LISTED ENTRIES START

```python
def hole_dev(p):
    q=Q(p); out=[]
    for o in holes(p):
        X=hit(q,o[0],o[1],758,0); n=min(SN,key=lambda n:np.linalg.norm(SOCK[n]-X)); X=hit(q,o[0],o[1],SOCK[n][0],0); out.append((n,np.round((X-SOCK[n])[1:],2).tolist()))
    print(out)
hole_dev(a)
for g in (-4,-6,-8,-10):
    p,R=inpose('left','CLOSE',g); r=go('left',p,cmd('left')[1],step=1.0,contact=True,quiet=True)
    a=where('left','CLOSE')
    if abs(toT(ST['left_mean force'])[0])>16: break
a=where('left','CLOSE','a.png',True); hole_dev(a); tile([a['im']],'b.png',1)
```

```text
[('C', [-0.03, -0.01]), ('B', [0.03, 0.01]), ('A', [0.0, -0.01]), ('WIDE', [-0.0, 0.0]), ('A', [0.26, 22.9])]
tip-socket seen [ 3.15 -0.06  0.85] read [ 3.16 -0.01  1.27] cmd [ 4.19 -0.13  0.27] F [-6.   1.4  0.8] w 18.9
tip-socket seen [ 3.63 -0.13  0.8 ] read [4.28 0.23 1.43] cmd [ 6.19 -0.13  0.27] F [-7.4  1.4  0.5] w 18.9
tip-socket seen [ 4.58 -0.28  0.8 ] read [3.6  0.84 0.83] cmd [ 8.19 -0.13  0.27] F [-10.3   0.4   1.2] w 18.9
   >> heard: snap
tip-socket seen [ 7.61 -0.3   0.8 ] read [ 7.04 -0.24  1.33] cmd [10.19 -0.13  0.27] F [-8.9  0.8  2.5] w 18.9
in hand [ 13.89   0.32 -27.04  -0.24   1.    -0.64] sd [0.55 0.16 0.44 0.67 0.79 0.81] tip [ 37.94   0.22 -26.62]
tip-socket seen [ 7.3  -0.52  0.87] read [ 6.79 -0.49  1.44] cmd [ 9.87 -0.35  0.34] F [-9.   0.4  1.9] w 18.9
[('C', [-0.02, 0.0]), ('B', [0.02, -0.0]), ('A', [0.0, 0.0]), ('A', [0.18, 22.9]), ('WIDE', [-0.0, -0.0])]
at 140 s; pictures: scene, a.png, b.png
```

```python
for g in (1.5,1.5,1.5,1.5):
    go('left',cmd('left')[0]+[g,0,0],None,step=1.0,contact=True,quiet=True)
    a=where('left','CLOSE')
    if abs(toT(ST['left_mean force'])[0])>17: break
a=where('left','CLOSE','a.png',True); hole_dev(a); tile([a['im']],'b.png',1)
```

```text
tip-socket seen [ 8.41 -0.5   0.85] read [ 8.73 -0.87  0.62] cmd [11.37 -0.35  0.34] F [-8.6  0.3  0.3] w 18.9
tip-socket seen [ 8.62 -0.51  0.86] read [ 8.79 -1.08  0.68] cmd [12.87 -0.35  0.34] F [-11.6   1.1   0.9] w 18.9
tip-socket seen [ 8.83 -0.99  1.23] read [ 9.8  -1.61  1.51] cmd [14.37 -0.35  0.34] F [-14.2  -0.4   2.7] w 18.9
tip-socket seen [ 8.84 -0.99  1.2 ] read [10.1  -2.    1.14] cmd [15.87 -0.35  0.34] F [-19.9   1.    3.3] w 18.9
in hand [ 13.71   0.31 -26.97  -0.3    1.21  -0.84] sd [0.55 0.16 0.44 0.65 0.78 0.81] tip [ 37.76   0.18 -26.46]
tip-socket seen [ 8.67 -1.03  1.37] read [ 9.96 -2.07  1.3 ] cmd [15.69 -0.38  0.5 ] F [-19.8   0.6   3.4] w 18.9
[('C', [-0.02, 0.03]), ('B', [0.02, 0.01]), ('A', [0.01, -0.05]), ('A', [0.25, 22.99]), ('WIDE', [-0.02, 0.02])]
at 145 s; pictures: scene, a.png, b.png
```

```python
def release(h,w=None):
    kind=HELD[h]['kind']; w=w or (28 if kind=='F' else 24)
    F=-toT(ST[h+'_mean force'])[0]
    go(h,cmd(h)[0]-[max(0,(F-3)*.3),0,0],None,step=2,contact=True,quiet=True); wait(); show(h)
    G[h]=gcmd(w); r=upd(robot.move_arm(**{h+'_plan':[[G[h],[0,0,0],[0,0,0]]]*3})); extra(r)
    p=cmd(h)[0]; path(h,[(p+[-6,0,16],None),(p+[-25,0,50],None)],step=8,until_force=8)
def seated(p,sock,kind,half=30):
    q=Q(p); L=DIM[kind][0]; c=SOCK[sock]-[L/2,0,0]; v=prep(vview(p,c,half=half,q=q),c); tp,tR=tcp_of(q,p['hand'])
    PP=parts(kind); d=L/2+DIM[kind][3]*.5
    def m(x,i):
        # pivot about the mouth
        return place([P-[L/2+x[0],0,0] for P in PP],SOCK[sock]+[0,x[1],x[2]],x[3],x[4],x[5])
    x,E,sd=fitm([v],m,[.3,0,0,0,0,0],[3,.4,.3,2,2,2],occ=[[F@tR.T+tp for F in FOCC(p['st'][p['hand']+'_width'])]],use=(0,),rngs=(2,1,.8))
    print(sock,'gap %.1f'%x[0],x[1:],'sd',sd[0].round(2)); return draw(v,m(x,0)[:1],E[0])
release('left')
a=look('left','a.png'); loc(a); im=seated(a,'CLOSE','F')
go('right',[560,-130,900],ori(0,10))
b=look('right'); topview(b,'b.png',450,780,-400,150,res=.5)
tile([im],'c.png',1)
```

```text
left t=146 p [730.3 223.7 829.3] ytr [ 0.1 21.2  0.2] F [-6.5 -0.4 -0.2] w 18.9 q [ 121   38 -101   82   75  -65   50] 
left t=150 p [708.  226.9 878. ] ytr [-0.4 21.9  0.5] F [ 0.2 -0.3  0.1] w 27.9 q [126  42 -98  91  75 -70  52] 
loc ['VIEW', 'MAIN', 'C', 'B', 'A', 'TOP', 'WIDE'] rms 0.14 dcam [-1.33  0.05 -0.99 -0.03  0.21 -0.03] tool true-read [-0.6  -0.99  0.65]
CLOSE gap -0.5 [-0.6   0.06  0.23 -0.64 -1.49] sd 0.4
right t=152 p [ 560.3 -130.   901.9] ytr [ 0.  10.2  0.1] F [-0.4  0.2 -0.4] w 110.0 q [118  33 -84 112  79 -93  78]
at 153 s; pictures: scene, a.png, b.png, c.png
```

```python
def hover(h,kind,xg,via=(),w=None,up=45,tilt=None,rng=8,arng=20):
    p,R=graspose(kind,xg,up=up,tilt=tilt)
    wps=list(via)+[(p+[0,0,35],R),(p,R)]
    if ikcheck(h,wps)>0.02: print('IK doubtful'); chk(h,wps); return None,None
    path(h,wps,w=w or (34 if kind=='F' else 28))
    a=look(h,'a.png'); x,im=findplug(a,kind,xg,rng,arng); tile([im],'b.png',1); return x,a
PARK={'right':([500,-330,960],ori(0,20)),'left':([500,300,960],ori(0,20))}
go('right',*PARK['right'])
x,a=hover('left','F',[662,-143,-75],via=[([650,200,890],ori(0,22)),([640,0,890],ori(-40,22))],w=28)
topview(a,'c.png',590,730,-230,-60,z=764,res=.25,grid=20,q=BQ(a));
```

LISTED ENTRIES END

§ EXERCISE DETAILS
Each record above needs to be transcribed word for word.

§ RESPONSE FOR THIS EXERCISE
```python
def hole_dev(p):
    q=Q(p); out=[]
    for o in holes(p):
        X=hit(q,o[0],o[1],758,0); n=min(SN,key=lambda n:np.linalg.norm(SOCK[n]-X)); X=hit(q,o[0],o[1],SOCK[n][0],0); out.append((n,np.round((X-SOCK[n])[1:],2).tolist()))
    print(out)
hole_dev(a)
for g in (-4,-6,-8,-10):
    p,R=inpose('left','CLOSE',g); r=go('left',p,cmd('left')[1],step=1.0,contact=True,quiet=True)
    a=where('left','CLOSE')
    if abs(toT(ST['left_mean force'])[0])>16: break
a=where('left','CLOSE','a.png',True); hole_dev(a); tile([a['im']],'b.png',1)
```

```text
[('C', [-0.03, -0.01]), ('B', [0.03, 0.01]), ('A', [0.0, -0.01]), ('WIDE', [-0.0, 0.0]), ('A', [0.26, 22.9])]
tip-socket seen [ 3.15 -0.06  0.85] read [ 3.16 -0.01  1.27] cmd [ 4.19 -0.13  0.27] F [-6.   1.4  0.8] w 18.9
tip-socket seen [ 3.63 -0.13  0.8 ] read [4.28 0.23 1.43] cmd [ 6.19 -0.13  0.27] F [-7.4  1.4  0.5] w 18.9
tip-socket seen [ 4.58 -0.28  0.8 ] read [3.6  0.84 0.83] cmd [ 8.19 -0.13  0.27] F [-10.3   0.4   1.2] w 18.9
   >> heard: snap
tip-socket seen [ 7.61 -0.3   0.8 ] read [ 7.04 -0.24  1.33] cmd [10.19 -0.13  0.27] F [-8.9  0.8  2.5] w 18.9
in hand [ 13.89   0.32 -27.04  -0.24   1.    -0.64] sd [0.55 0.16 0.44 0.67 0.79 0.81] tip [ 37.94   0.22 -26.62]
tip-socket seen [ 7.3  -0.52  0.87] read [ 6.79 -0.49  1.44] cmd [ 9.87 -0.35  0.34] F [-9.   0.4  1.9] w 18.9
[('C', [-0.02, 0.0]), ('B', [0.02, -0.0]), ('A', [0.0, 0.0]), ('A', [0.18, 22.9]), ('WIDE', [-0.0, -0.0])]
at 140 s; pictures: scene, a.png, b.png
```

```python
for g in (1.5,1.5,1.5,1.5):
    go('left',cmd('left')[0]+[g,0,0],None,step=1.0,contact=True,quiet=True)
    a=where('left','CLOSE')
    if abs(toT(ST['left_mean force'])[0])>17: break
a=where('left','CLOSE','a.png',True); hole_dev(a); tile([a['im']],'b.png',1)
```

```text
tip-socket seen [ 8.41 -0.5   0.85] read [ 8.73 -0.87  0.62] cmd [11.37 -0.35  0.34] F [-8.6  0.3  0.3] w 18.9
tip-socket seen [ 8.62 -0.51  0.86] read [ 8.79 -1.08  0.68] cmd [12.87 -0.35  0.34] F [-11.6   1.1   0.9] w 18.9
tip-socket seen [ 8.83 -0.99  1.23] read [ 9.8  -1.61  1.51] cmd [14.37 -0.35  0.34] F [-14.2  -0.4   2.7] w 18.9
tip-socket seen [ 8.84 -0.99  1.2 ] read [10.1  -2.    1.14] cmd [15.87 -0.35  0.34] F [-19.9   1.    3.3] w 18.9
in hand [ 13.71   0.31 -26.97  -0.3    1.21  -0.84] sd [0.55 0.16 0.44 0.65 0.78 0.81] tip [ 37.76   0.18 -26.46]
tip-socket seen [ 8.67 -1.03  1.37] read [ 9.96 -2.07  1.3 ] cmd [15.69 -0.38  0.5 ] F [-19.8   0.6   3.4] w 18.9
[('C', [-0.02, 0.03]), ('B', [0.02, 0.01]), ('A', [0.01, -0.05]), ('A', [0.25, 22.99]), ('WIDE', [-0.02, 0.02])]
at 145 s; pictures: scene, a.png, b.png
```

```python
def release(h,w=None):
    kind=HELD[h]['kind']; w=w or (28 if kind=='F' else 24)
    F=-toT(ST[h+'_mean force'])[0]
    go(h,cmd(h)[0]-[max(0,(F-3)*.3),0,0],None,step=2,contact=True,quiet=True); wait(); show(h)
    G[h]=gcmd(w); r=upd(robot.move_arm(**{h+'_plan':[[G[h],[0,0,0],[0,0,0]]]*3})); extra(r)
    p=cmd(h)[0]; path(h,[(p+[-6,0,16],None),(p+[-25,0,50],None)],step=8,until_force=8)
def seated(p,sock,kind,half=30):
    q=Q(p); L=DIM[kind][0]; c=SOCK[sock]-[L/2,0,0]; v=prep(vview(p,c,half=half,q=q),c); tp,tR=tcp_of(q,p['hand'])
    PP=parts(kind); d=L/2+DIM[kind][3]*.5
    def m(x,i):
        # pivot about the mouth
        return place([P-[L/2+x[0],0,0] for P in PP],SOCK[sock]+[0,x[1],x[2]],x[3],x[4],x[5])
    x,E,sd=fitm([v],m,[.3,0,0,0,0,0],[3,.4,.3,2,2,2],occ=[[F@tR.T+tp for F in FOCC(p['st'][p['hand']+'_width'])]],use=(0,),rngs=(2,1,.8))
    print(sock,'gap %.1f'%x[0],x[1:],'sd',sd[0].round(2)); return draw(v,m(x,0)[:1],E[0])
release('left')
a=look('left','a.png'); loc(a); im=seated(a,'CLOSE','F')
go('right',[560,-130,900],ori(0,10))
b=look('right'); topview(b,'b.png',450,780,-400,150,res=.5)
tile([im],'c.png',1)
```

```text
left t=146 p [730.3 223.7 829.3] ytr [ 0.1 21.2  0.2] F [-6.5 -0.4 -0.2] w 18.9 q [ 121   38 -101   82   75  -65   50] 
left t=150 p [708.  226.9 878. ] ytr [-0.4 21.9  0.5] F [ 0.2 -0.3  0.1] w 27.9 q [126  42 -98  91  75 -70  52] 
loc ['VIEW', 'MAIN', 'C', 'B', 'A', 'TOP', 'WIDE'] rms 0.14 dcam [-1.33  0.05 -0.99 -0.03  0.21 -0.03] tool true-read [-0.6  -0.99  0.65]
CLOSE gap -0.5 [-0.6   0.06  0.23 -0.64 -1.49] sd 0.4
right t=152 p [ 560.3 -130.   901.9] ytr [ 0.  10.2  0.1] F [-0.4  0.2 -0.4] w 110.0 q [118  33 -84 112  79 -93  78]
at 153 s; pictures: scene, a.png, b.png, c.png
```

```python
def hover(h,kind,xg,via=(),w=None,up=45,tilt=None,rng=8,arng=20):
    p,R=graspose(kind,xg,up=up,tilt=tilt)
    wps=list(via)+[(p+[0,0,35],R),(p,R)]
    if ikcheck(h,wps)>0.02: print('IK doubtful'); chk(h,wps); return None,None
    path(h,wps,w=w or (34 if kind=='F' else 28))
    a=look(h,'a.png'); x,im=findplug(a,kind,xg,rng,arng); tile([im],'b.png',1); return x,a
PARK={'right':([500,-330,960],ori(0,20)),'left':([500,300,960],ori(0,20))}
go('right',*PARK['right'])
x,a=hover('left','F',[662,-143,-75],via=[([650,200,890],ori(0,22)),([640,0,890],ori(-40,22))],w=28)
topview(a,'c.png',590,730,-230,-60,z=764,res=.25,grid=20,q=BQ(a));
```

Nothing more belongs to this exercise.